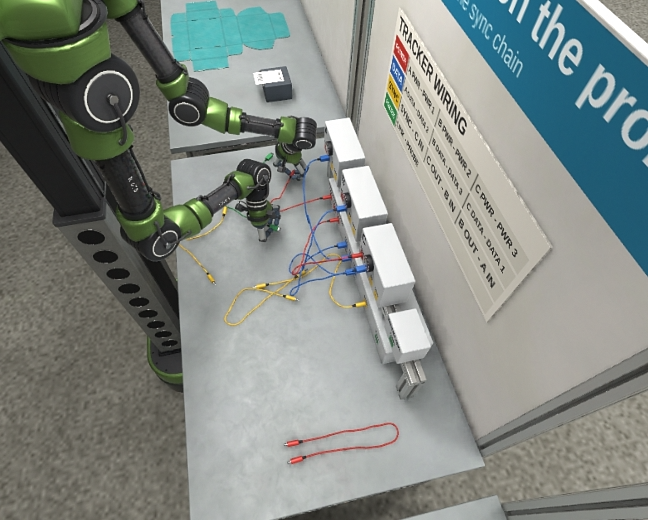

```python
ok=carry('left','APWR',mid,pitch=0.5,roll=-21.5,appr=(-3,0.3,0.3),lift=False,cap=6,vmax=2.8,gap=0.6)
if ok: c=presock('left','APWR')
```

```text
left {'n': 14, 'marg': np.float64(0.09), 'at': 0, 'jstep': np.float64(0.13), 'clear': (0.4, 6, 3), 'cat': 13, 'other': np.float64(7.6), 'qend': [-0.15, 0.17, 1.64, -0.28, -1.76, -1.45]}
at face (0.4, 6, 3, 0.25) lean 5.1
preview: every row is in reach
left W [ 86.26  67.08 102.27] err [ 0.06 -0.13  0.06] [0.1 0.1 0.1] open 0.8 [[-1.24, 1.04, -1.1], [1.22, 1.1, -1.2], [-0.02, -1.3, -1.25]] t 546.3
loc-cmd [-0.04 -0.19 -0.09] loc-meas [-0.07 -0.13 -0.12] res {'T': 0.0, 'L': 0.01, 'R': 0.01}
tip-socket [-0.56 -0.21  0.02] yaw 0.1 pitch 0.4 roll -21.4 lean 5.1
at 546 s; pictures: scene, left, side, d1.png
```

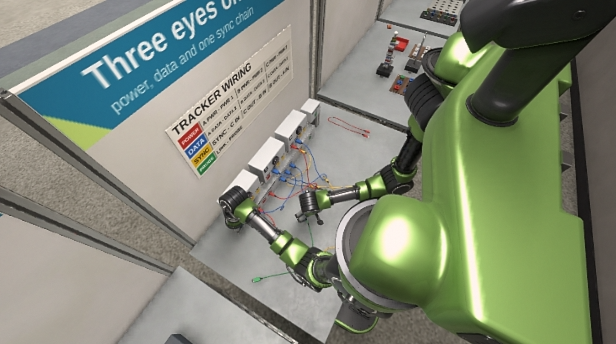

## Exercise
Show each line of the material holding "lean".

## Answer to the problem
at face (0.4, 6, 3, 0.25) lean 5.1
tip-socket [-0.56 -0.21  0.02] yaw 0.1 pitch 0.4 roll -21.4 lean 5.1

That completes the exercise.